Another notable pattern was how often the top spot moved among the major providers. Over a few months, the crown passed from Claude Sonnet 4.5 to GPT-5.1, then Gemini 3, then GPT-5.1 Codex Max, and then back to Anthropic with Claude Opus 4.5.

That churn says less about a single winner and more about how tight the race has become. For practical users, the lesson is to test on your own tasks rather than trust a static ranking. A model that is best for code generation may not be best for image prompts, agent planning, or long-running workflows.

  • Claude Sonnet 4.5: early leader in the period
  • GPT-5.1 and GPT-5.1 Codex Max: strong mid-period contenders
  • Gemini 3: especially strong on the author’s pelican test
  • Claude Opus 4.5: regained the lead for many practitioners

3. Local and open-weight models got far more capable

The open-model side moved fast too. Models such as Gemma 4, GLM-5.1, and Qwen3.6-35B-A3B showed that local or self-hosted options could do far more than people expected, even if they still lagged the frontier models on the hardest tasks.

5 shifts in LLMs from the last six months

What changed is the quality-to-size ratio. A 20.9GB model running on a laptop could outperform older assumptions about what “local” meant, while a huge 1.5TB model could produce striking results if you had the hardware. The open-weight story is no longer about compromise alone; it is about choosing the right tradeoff for your setup.

  • Gemma 4: strongest open-weight release the author had seen from a US company
  • GLM-5.1: very large, hardware-hungry, but powerful
  • Qwen3.6-35B-A3B: laptop-friendly relative to its capability

4. New personal AI assistants became a thing

What began as an obscure repo called Warelay turned into OpenClaw, and by February it was drawing huge attention. The broader category also picked up a name: “Claws,” meaning personal AI assistants built around these new agentic patterns.

This matters because it shows how quickly the market moved from single-shot chat to persistent helpers. People were even buying Mac minis just to run them. The idea is simple: keep a small, dedicated machine around for your assistant, then let it handle ongoing tasks without taking over your main computer.

  • Warelay: original repo name
  • OpenClaw: final name that caught on
  • Claws: the emerging generic term
  • Common setup: a Mac mini as a home for the assistant

5. Benchmark demos got weirder, and more useful

Simon Willison’s pelican-riding-a-bicycle test became a running way to compare models, because it is absurd in exactly the right way. It is hard to draw, easy to recognize, and unlikely to be optimized directly by any lab. That made it a surprisingly good proxy for how models handled tricky multimodal prompts.

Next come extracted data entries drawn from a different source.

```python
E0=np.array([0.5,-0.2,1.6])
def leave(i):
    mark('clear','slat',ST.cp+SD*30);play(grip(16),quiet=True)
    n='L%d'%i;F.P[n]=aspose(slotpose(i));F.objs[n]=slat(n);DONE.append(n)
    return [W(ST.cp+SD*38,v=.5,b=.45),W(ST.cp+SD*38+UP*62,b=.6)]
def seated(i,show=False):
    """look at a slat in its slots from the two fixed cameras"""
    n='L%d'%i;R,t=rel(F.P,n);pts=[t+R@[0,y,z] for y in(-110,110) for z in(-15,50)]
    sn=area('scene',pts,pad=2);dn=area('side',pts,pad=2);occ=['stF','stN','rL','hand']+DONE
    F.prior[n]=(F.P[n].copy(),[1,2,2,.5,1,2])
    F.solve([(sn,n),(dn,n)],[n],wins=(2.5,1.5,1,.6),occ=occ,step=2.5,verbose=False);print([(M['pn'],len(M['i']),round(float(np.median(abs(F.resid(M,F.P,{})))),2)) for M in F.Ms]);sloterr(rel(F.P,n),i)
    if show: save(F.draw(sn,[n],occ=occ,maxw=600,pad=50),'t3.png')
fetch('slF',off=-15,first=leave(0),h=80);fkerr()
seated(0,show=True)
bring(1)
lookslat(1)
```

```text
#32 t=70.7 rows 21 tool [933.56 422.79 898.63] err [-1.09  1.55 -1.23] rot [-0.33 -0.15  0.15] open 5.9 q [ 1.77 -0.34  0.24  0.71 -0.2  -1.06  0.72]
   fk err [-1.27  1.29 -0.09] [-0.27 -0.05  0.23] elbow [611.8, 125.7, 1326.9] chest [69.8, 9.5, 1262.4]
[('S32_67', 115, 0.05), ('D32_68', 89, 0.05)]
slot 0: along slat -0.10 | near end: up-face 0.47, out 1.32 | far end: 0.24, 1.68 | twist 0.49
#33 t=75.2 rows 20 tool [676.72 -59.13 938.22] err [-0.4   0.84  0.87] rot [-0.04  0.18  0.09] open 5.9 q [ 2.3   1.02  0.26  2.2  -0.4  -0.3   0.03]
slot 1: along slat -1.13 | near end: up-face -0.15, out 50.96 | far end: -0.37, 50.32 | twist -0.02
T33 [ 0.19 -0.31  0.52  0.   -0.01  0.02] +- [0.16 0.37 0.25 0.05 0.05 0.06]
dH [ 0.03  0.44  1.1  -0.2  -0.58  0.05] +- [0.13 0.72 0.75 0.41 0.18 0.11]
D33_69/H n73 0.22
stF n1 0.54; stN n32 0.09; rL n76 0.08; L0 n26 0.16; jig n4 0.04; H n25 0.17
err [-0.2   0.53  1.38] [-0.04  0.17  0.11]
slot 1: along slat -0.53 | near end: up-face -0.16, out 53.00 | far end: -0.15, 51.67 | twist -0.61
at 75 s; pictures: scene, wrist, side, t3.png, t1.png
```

The same period also produced playful but revealing demos, including a JavaScript interpreter built in Python with Pyodide, running in WebAssembly, inside the browser. These examples are funny, but they also show how far experimentation had spread. People were no longer just asking models questions; they were building strange stacks to see what the systems could actually do.

browser → JavaScript → WebAssembly → Pyodide → Python → micro-javascript
  • Pelican test: quick visual check for model quality
  • Micro-javascript: a hobby project that proved a point
  • Takeaway: the tooling got good enough to support weird experiments

How to decide

If you want reliable coding help, start with the strongest agentic tools from OpenAI or Anthropic and test them on your own repo. If you care about privacy, cost control, or offline use, look at the open-weight models from Google, GLM, and Qwen. If you are building products, the main lesson is that the center of gravity has moved from “can it do the task?” to “which model fits this task, machine, and budget best?”

For most readers, the practical answer is to keep one frontier model and one local model in rotation. That gives you a fast path for hard tasks and a cheap path for everyday work.